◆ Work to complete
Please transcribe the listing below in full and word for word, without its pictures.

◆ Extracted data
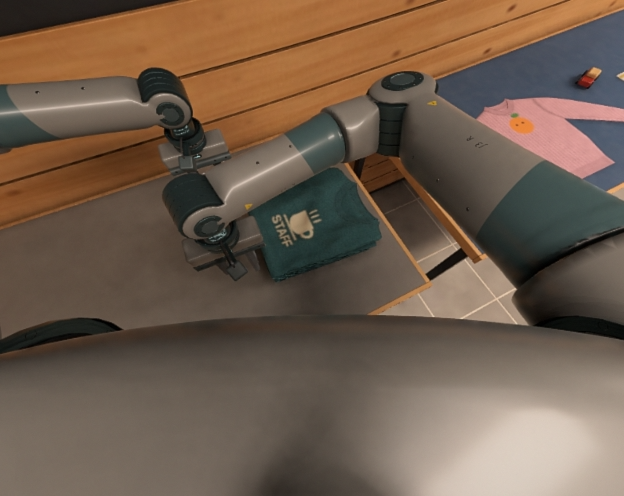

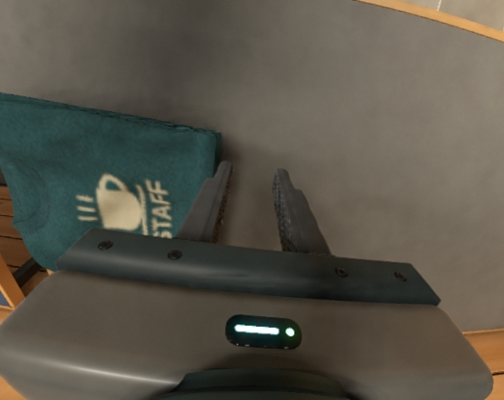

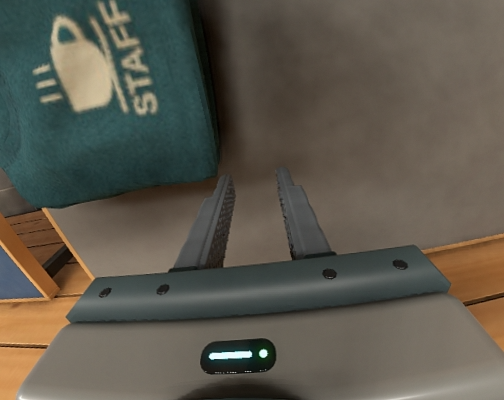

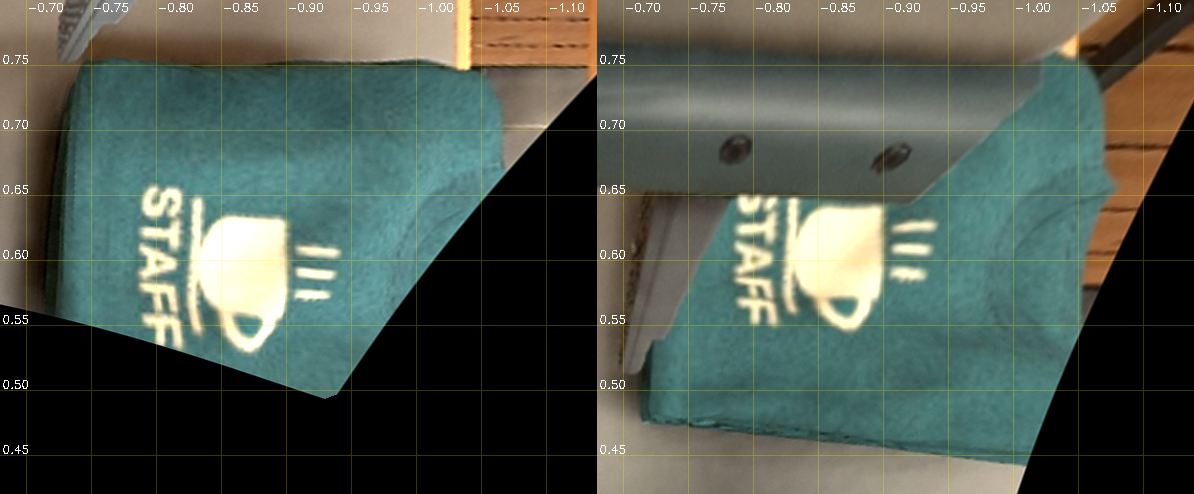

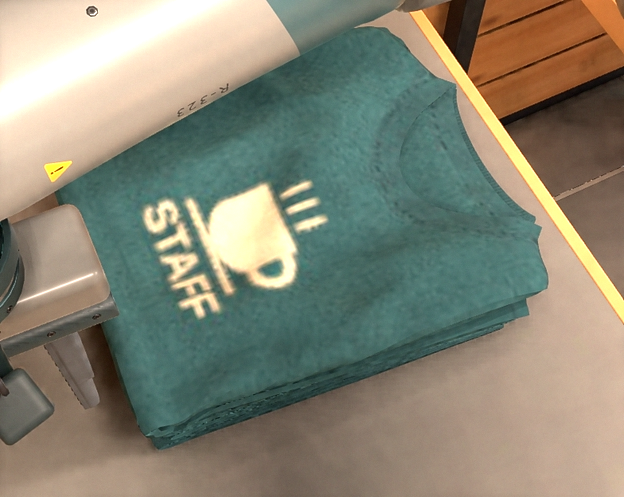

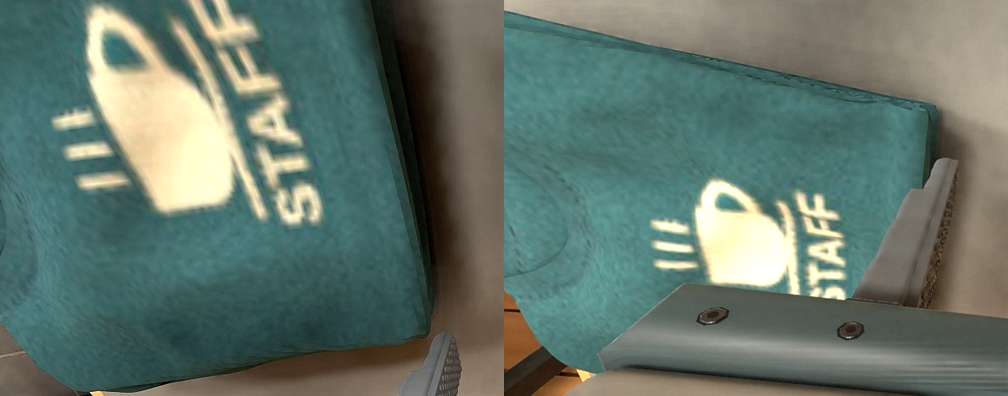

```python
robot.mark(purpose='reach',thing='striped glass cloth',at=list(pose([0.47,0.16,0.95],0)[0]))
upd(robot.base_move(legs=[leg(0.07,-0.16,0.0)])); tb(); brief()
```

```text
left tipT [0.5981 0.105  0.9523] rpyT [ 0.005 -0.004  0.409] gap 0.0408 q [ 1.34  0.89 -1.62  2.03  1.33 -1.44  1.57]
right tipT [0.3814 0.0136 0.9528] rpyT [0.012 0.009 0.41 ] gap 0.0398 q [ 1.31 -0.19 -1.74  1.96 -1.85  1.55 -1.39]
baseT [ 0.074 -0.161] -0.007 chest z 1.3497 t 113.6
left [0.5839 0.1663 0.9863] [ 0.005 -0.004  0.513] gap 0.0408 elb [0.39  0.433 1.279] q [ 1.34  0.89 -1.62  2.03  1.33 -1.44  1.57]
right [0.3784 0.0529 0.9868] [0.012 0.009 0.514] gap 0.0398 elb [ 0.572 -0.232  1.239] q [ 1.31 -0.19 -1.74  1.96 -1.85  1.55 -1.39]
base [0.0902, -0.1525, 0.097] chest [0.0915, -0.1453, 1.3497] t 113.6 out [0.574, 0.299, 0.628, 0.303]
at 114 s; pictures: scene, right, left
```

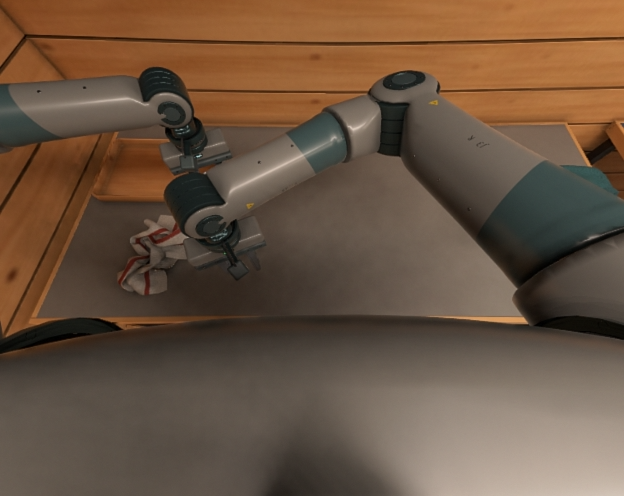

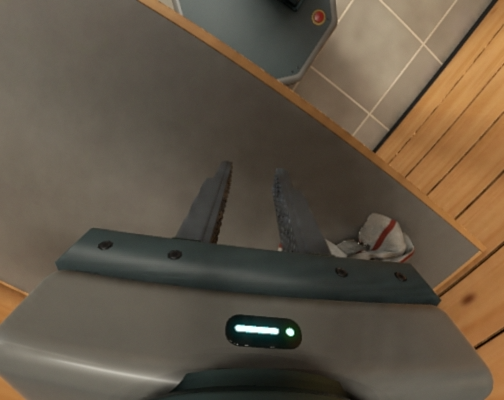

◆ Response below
```python
robot.mark(purpose='reach',thing='striped glass cloth',at=list(pose([0.47,0.16,0.95],0)[0]))
upd(robot.base_move(legs=[leg(0.07,-0.16,0.0)])); tb(); brief()
```

```text
left tipT [0.5981 0.105  0.9523] rpyT [ 0.005 -0.004  0.409] gap 0.0408 q [ 1.34  0.89 -1.62  2.03  1.33 -1.44  1.57]
right tipT [0.3814 0.0136 0.9528] rpyT [0.012 0.009 0.41 ] gap 0.0398 q [ 1.31 -0.19 -1.74  1.96 -1.85  1.55 -1.39]
baseT [ 0.074 -0.161] -0.007 chest z 1.3497 t 113.6
left [0.5839 0.1663 0.9863] [ 0.005 -0.004  0.513] gap 0.0408 elb [0.39  0.433 1.279] q [ 1.34  0.89 -1.62  2.03  1.33 -1.44  1.57]
right [0.3784 0.0529 0.9868] [0.012 0.009 0.514] gap 0.0398 elb [ 0.572 -0.232  1.239] q [ 1.31 -0.19 -1.74  1.96 -1.85  1.55 -1.39]
base [0.0902, -0.1525, 0.097] chest [0.0915, -0.1453, 1.3497] t 113.6 out [0.574, 0.299, 0.628, 0.303]
at 114 s; pictures: scene, right, left
```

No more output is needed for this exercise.